I was cruising around in my Bimmer coupe this morning and thinking about sex.
It's unhealthy. I was thinking of a subject from recent postings on newsgroups - which means that newsgroups are spilling into 'real life'. I really have to stop. But still the point is a very interesting one.
After an energetic exchange with helenuhm at soc.culture.korean, and inspired by Drydem's post at soc.culture.china on how to upgrade the NSX to a fake Ferrari in Japan, I was left with a question of why men, especially younger guys, love cars, and why women *pretend* not to get it.
I was also struck by why some older people of both sexes only see cars as utility vehicles used for getting from point A to point B. And why I personally think of it more as a drifting toy (and less of a drag toy......as the 330Ci doesn't go fast enough.......shucks) and much less as a status symbol.......until some university friends helpfully oriented me to reality.
But why? RichAsianKid's not-so-original hypothesis: Sexual selection.
What are the most important things or "vectors" in life? In biological terms, it's fitness and fecundity. Fitness is Darwianian survival; fecundity is the ability to mate and multiply fruitfully.
See this very readable Wikipedia entry:
In fact, even the human brain may be considered as such - not because of historical survival value in the Pleistocene, but perhaps because of so-called runaway selection and the above Handicap Principle. This is also addressed in the Wikipedia entry above. A girlfriend of mine reiterated the clich=E9d adage that the sexiest organ is the brain.

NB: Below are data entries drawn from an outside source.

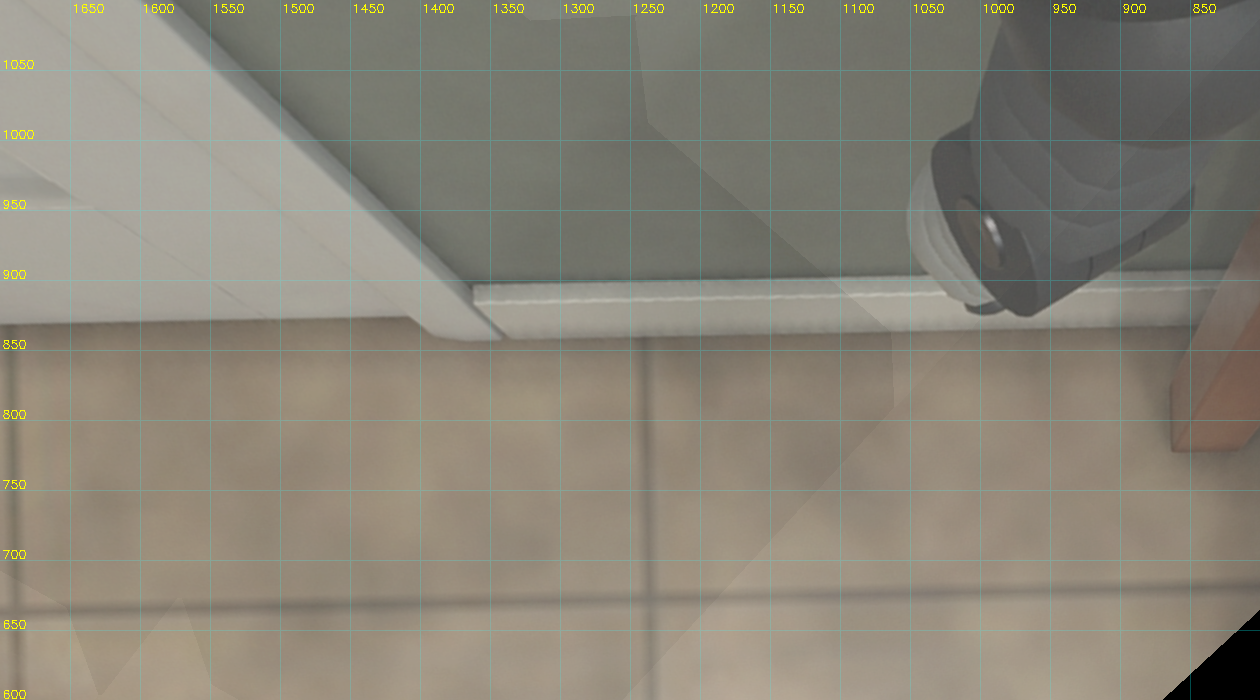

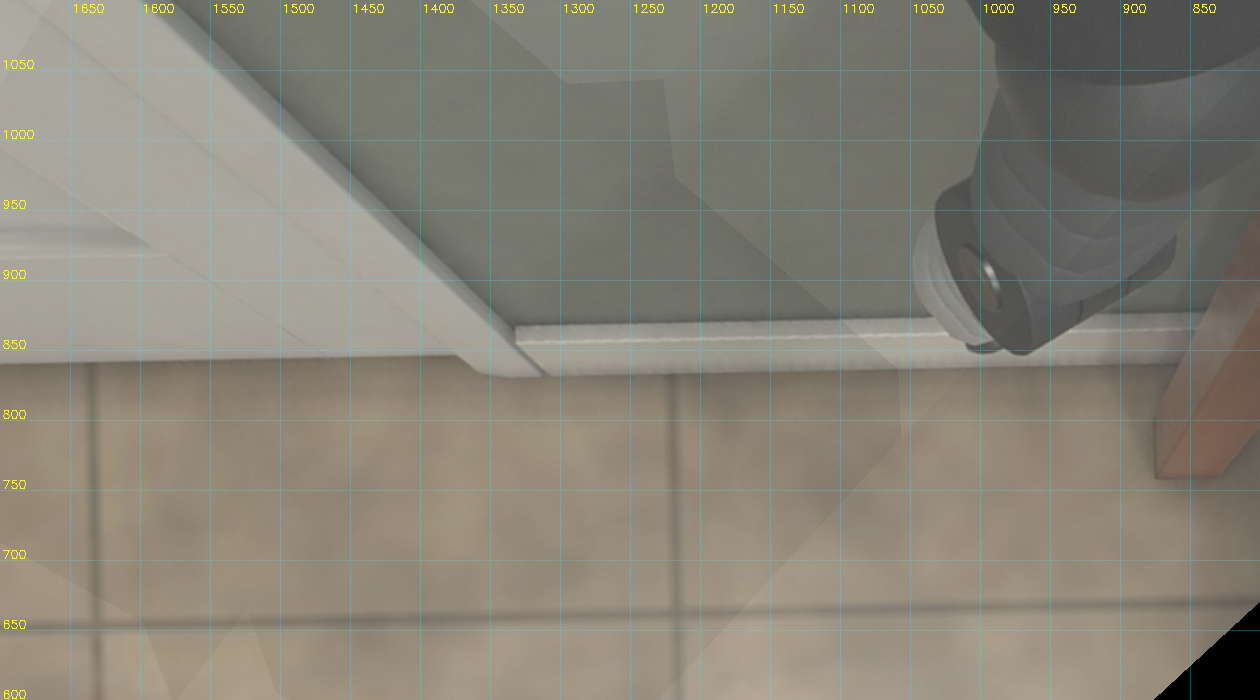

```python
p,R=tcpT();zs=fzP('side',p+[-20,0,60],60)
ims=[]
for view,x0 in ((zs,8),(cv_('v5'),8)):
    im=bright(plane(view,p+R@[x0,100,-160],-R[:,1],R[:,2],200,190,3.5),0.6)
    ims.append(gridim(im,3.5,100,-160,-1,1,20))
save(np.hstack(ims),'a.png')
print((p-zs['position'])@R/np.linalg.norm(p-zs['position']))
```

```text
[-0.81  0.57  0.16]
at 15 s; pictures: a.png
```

Then, in the field of economics, there is this idea of conspicuous consumption, as promulgated by Veblen's Theory of the Leisure class in 1899. In modern urban societies, where strangers come and go, people increasingly advertise their wealth by ornamenting themselves with costly luxuries to demonstrate their status and for show.

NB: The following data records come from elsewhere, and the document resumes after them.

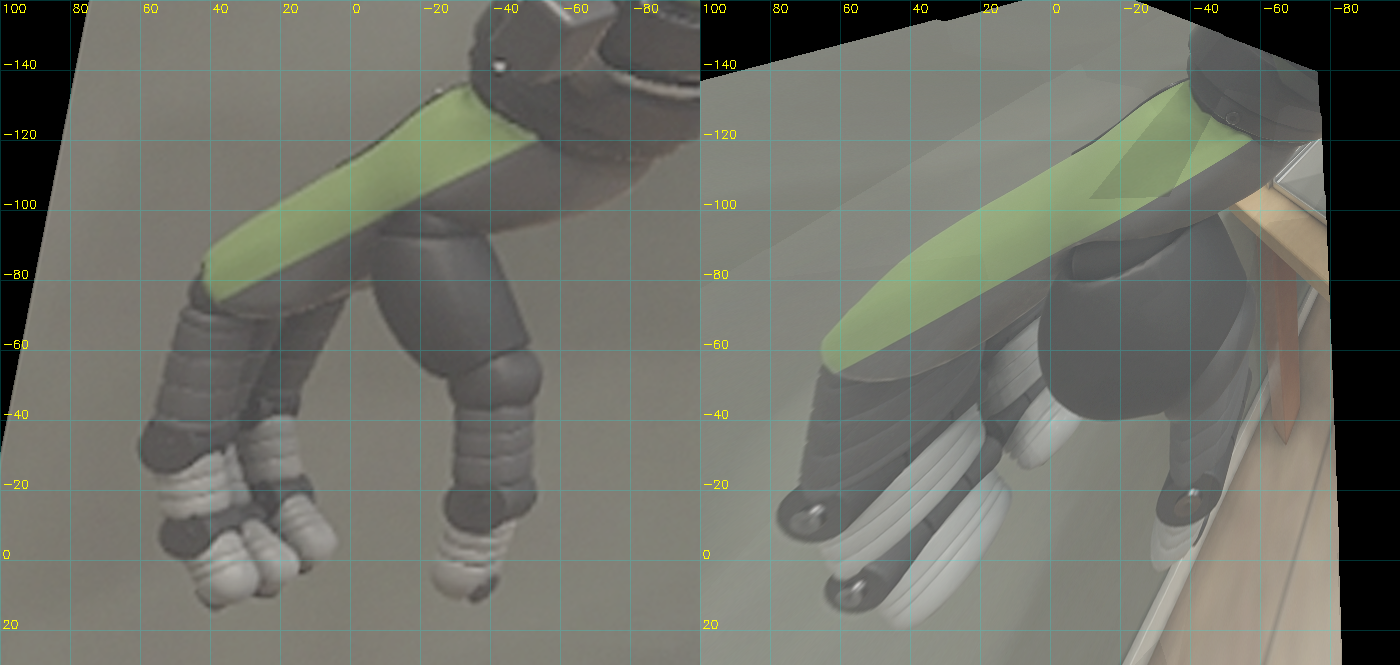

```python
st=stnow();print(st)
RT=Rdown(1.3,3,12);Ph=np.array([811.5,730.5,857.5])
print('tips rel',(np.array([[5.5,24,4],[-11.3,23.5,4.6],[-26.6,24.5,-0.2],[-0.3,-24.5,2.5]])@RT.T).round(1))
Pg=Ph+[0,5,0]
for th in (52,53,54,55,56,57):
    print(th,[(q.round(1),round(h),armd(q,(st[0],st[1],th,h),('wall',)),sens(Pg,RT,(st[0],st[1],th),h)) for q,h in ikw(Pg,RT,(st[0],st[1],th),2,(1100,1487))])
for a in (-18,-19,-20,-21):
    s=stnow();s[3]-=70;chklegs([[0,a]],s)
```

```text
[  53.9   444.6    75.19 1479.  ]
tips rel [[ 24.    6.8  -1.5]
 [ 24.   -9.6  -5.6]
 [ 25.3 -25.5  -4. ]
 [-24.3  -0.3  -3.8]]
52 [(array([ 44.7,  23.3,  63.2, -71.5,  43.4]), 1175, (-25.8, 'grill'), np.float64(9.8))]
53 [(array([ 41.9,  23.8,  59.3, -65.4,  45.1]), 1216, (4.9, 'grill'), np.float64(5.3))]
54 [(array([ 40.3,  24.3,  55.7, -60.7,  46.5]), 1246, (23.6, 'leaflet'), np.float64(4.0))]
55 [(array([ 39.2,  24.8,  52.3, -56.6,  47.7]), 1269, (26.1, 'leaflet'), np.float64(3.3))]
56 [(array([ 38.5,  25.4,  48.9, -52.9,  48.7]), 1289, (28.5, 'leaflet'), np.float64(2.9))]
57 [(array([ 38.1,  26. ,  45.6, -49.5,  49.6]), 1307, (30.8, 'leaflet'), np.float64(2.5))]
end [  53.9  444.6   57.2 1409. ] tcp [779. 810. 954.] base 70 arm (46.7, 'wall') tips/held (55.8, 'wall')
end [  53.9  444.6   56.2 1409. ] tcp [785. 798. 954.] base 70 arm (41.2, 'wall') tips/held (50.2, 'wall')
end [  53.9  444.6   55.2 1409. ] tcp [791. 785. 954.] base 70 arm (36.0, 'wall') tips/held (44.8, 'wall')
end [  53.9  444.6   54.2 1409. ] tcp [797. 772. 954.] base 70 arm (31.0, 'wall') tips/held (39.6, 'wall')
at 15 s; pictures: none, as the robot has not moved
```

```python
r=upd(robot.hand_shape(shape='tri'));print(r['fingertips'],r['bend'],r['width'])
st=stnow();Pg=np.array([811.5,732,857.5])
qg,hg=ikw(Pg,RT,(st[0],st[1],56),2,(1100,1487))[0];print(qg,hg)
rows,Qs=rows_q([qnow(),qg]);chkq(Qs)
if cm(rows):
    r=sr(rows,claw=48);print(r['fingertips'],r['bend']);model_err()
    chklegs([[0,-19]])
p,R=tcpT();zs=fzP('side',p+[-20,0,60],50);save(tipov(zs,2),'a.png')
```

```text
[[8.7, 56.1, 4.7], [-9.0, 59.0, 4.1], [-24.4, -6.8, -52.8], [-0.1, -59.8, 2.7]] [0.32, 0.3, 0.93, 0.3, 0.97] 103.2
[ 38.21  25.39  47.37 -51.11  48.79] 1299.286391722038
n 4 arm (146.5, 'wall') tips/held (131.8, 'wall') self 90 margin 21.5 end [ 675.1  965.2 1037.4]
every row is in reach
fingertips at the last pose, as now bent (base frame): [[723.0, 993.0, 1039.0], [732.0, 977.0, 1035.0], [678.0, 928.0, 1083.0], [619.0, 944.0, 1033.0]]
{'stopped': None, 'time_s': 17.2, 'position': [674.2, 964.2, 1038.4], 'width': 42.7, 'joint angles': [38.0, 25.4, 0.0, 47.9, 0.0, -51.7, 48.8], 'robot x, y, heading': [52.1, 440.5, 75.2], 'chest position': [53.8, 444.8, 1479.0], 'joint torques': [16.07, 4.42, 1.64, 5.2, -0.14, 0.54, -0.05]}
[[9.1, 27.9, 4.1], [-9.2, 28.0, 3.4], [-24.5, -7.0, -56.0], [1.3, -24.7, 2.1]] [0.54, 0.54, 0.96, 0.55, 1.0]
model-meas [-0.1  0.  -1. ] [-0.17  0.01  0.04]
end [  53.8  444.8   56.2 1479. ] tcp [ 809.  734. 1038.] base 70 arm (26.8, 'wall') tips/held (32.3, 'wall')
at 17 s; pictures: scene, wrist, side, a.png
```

And if they can get away with it: perhaps to fake it: like upgrading from an Acura NSX to a Ferrari, as drydem indicated.
Men only need a few minutes of recreational sex and 2 ounces of s**en Women need nine months of procreational sex and 2 gallons of breast milk
Some sort of paternal investment may be called for to balance out the biological equation! So women get to choose. But there needs to be a sieve with sufficient discriminatory ability to weed out real the men vs boyz........getting a suit from Brooks Brothers vs a pleated tee from Walmart is not of much discriminatory power. Ask men how much they have, and they lie. Diamonds, until recently, however, don't lie.
And this explains why cars are so important for young guys. Like antlers of deer and the peacock's tail, it is a conspicuous - and until now, difficult to fake - display of a male's financial health, and status, and hence marketability and perhaps innate biological quality.
(By the way, there is *nothing* to be ashamed of the Acura NSX. I'd drive it gladly...though the chassis is too 1990s, and yes it's overpriced [even *I* say that]. But since cars are now possible to fake, then this additional noise factor will need to be factored in the future....)
The two male-female worldviews are simply different, and feminists will be soooo very delighted I'm sure: men shoot (no pun there) for quantity, and women shoot for quality.
Not surprisingly cars are less meaningful in North America - they are cheaper and practically everyone can afford a car, and thus the discriminatory ability and hence their utility as an index of measure of the financial fitness of a male is correspondingly less. In upper middle class circles and near-rich circles cars have lost their discriminatory value as ornaments: *everyone* can afford a "luxury" car, and differences reflect utility value and personal tastes, like whether one prefers blue to green, not financial capability. Guys who love driving and drifting may get a, say, BMW, and those who love offroad utility may get a Hummer.
And that explains why women don't buy flashy cars - men don't dig rich but post-menopausal old women. They are of little reproductive value. Men's efforts may well be directed at additional matings with younger, poorer but fertile women.
And that's why older people (of both sexes) don't need or want flashy cars either. They're past their age of reproduction, and are not driven by the same biological imperative.
I now love my bimmer even more. In selected circles of course. I never thought of this topic so explicitly in evolutionary terms before, but I now realize that cars are more than just toys.
Think of cars as courtship in motion. Or if you prefer, mating gear.
That is, the love of cars is firmly grounded in biological reality.